A meta-analysis found a 21% increased risk of biochemical recurrence (BCR) after RP per 5 kg/m2 increase in body mass index (BMI) among 16 studies.2 However, only six studies followed men after treatment for PC-specific mortality (PCSM) and found a trend (hazard ratio (HR) 1.20 per 5 kg/m2; P=0.06) for BMI to be associated with increased PCSM.2 Of these six studies, only one examined a RP population of 5 313 men and found no significant association between BMI and PCSM, although this study was single center and nearly all men were Caucasian.19 Since publication of that meta-analysis, one other study20 examined an RP cohort and found that a BMI 30–<35 kg/m2 was associated with PCSM (HR 1.51, P=0.040), whereas a BMI 35 kg/m2 was not (HR 1.58, P=0.356). This study was also a single center of nearly all Caucasian men.20

Using the Shared Equal Access Regional Cancer Hospital (SEARCH) database, we previously reported that a BMI 35 kg/m2 was associated with a higher BCR risk compared with normal weight,21 as shown by others.22, 23 However, BCR is not always correlated with PCSM.24, 25 Examining longer-term outcomes is needed, including response to salvage therapy (that is, androgen-deprivation therapy (ADT)) and ultimately PCSM. How obesity influences outcomes after salvage ADT is unknown except for one prior study from our group using SEARCH, which only examined men who received early hormonal therapy for BCR after RP.26

Using the SEARCH database, we examined the effect of obesity at the time of RP on long-term PC-specific outcomes after RP including BCR, castrate resistant PC (CRPC) and PCSM (our primary outcome).
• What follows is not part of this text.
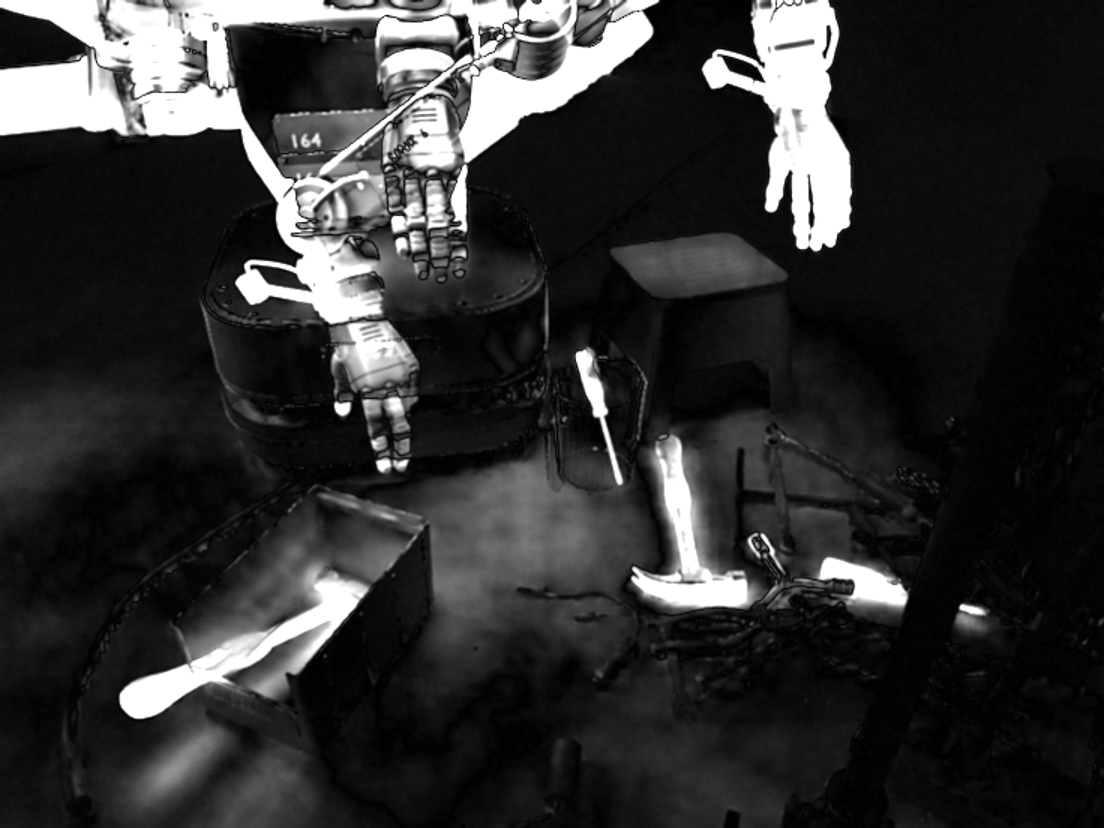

We hypothesized obesity is associated with worse prognosis in all outcome measures.

Materials and methods

Study population

After obtaining institutional review board approval, we combined data from patients undergoing RP at six Veterans Affairs Medical Centers (West Los Angeles, San Diego and Palo Alto, CA; Augusta, GA; and Durham and Asheville, NC) into SEARCH.27 We included men treated in 1990 or later as few men treated before that had BMI data available. We excluded patients with missing data on PSA (n=108), biopsy Gleason score (n=399), BMI (n=362), pathological Gleason score (n=34), positive surgical margins (n=38), extracapsular extension (n=90) and seminal vesicle invasion (n=19), resulting in a study population of 4268 men.

Statistical analysis

Our primary outcome was PCSM after RP. Death from PC was defined as death in any patient with metastases showing progression following ADT without another cause of death based on a thorough chart review. Secondary outcomes included BCR, CRPC and time to secondary treatments (radiation (XRT) or ADT). BCR was defined as a single PSA>0.2 ng ml−1, two concentrations at 0.2 ng ml−1 or salvage treatment for an elevated post-operative PSA.

As PCSM can result from either aggressive disease or less aggressive treatment, we also evaluated whether BMI was associated with receipt of secondary therapies such as adjuvant/salvage radiation therapy and ADT.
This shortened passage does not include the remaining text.